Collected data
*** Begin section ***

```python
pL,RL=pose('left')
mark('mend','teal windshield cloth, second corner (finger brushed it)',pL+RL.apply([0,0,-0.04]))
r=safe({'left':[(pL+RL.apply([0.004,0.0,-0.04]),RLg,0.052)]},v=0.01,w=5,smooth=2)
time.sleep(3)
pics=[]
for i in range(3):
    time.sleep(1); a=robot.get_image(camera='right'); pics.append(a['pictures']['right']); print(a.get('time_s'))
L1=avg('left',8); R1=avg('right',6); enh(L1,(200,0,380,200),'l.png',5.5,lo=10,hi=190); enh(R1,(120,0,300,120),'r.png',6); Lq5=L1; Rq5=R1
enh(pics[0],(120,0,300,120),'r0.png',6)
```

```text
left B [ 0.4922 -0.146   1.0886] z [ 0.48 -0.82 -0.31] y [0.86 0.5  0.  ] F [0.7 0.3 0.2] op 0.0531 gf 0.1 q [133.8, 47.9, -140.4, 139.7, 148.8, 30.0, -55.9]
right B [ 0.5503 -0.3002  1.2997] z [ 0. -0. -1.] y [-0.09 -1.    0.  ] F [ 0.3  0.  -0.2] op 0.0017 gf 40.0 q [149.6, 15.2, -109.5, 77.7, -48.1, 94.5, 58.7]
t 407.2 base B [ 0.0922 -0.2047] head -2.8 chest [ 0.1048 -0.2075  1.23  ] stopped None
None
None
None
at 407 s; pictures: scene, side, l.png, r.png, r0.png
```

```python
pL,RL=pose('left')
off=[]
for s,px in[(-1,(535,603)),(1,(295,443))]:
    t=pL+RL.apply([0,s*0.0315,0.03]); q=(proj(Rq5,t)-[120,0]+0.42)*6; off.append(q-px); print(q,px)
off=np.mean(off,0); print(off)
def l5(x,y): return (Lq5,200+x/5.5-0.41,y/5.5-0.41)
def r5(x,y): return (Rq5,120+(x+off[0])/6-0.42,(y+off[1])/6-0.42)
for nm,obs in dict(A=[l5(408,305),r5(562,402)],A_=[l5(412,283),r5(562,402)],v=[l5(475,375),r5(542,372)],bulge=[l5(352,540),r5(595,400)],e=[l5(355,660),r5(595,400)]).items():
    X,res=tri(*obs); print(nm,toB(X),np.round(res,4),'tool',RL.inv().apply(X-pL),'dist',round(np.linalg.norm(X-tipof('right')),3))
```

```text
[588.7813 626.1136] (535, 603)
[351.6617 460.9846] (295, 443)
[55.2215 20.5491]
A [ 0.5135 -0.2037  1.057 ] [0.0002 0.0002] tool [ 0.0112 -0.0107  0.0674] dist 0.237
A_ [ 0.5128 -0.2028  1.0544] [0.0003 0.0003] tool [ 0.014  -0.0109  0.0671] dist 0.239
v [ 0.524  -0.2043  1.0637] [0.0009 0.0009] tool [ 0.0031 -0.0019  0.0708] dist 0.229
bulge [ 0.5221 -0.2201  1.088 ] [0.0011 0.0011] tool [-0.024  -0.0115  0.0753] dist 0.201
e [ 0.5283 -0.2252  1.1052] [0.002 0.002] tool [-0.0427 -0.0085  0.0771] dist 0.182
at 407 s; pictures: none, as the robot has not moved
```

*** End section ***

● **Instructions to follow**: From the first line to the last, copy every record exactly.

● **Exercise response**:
```python
pL,RL=pose('left')
mark('mend','teal windshield cloth, second corner (finger brushed it)',pL+RL.apply([0,0,-0.04]))
r=safe({'left':[(pL+RL.apply([0.004,0.0,-0.04]),RLg,0.052)]},v=0.01,w=5,smooth=2)
time.sleep(3)
pics=[]
for i in range(3):
    time.sleep(1); a=robot.get_image(camera='right'); pics.append(a['pictures']['right']); print(a.get('time_s'))
L1=avg('left',8); R1=avg('right',6); enh(L1,(200,0,380,200),'l.png',5.5,lo=10,hi=190); enh(R1,(120,0,300,120),'r.png',6); Lq5=L1; Rq5=R1
enh(pics[0],(120,0,300,120),'r0.png',6)
```

```text
left B [ 0.4922 -0.146   1.0886] z [ 0.48 -0.82 -0.31] y [0.86 0.5  0.  ] F [0.7 0.3 0.2] op 0.0531 gf 0.1 q [133.8, 47.9, -140.4, 139.7, 148.8, 30.0, -55.9]
right B [ 0.5503 -0.3002  1.2997] z [ 0. -0. -1.] y [-0.09 -1.    0.  ] F [ 0.3  0.  -0.2] op 0.0017 gf 40.0 q [149.6, 15.2, -109.5, 77.7, -48.1, 94.5, 58.7]
t 407.2 base B [ 0.0922 -0.2047] head -2.8 chest [ 0.1048 -0.2075  1.23  ] stopped None
None
None
None
at 407 s; pictures: scene, side, l.png, r.png, r0.png
```

```python
pL,RL=pose('left')
off=[]
for s,px in[(-1,(535,603)),(1,(295,443))]:
    t=pL+RL.apply([0,s*0.0315,0.03]); q=(proj(Rq5,t)-[120,0]+0.42)*6; off.append(q-px); print(q,px)
off=np.mean(off,0); print(off)
def l5(x,y): return (Lq5,200+x/5.5-0.41,y/5.5-0.41)
def r5(x,y): return (Rq5,120+(x+off[0])/6-0.42,(y+off[1])/6-0.42)
for nm,obs in dict(A=[l5(408,305),r5(562,402)],A_=[l5(412,283),r5(562,402)],v=[l5(475,375),r5(542,372)],bulge=[l5(352,540),r5(595,400)],e=[l5(355,660),r5(595,400)]).items():
    X,res=tri(*obs); print(nm,toB(X),np.round(res,4),'tool',RL.inv().apply(X-pL),'dist',round(np.linalg.norm(X-tipof('right')),3))
```

```text
[588.7813 626.1136] (535, 603)
[351.6617 460.9846] (295, 443)
[55.2215 20.5491]
A [ 0.5135 -0.2037  1.057 ] [0.0002 0.0002] tool [ 0.0112 -0.0107  0.0674] dist 0.237
A_ [ 0.5128 -0.2028  1.0544] [0.0003 0.0003] tool [ 0.014  -0.0109  0.0671] dist 0.239
v [ 0.524  -0.2043  1.0637] [0.0009 0.0009] tool [ 0.0031 -0.0019  0.0708] dist 0.229
bulge [ 0.5221 -0.2201  1.088 ] [0.0011 0.0011] tool [-0.024  -0.0115  0.0753] dist 0.201
e [ 0.5283 -0.2252  1.1052] [0.002 0.002] tool [-0.0427 -0.0085  0.0771] dist 0.182
at 407 s; pictures: none, as the robot has not moved
```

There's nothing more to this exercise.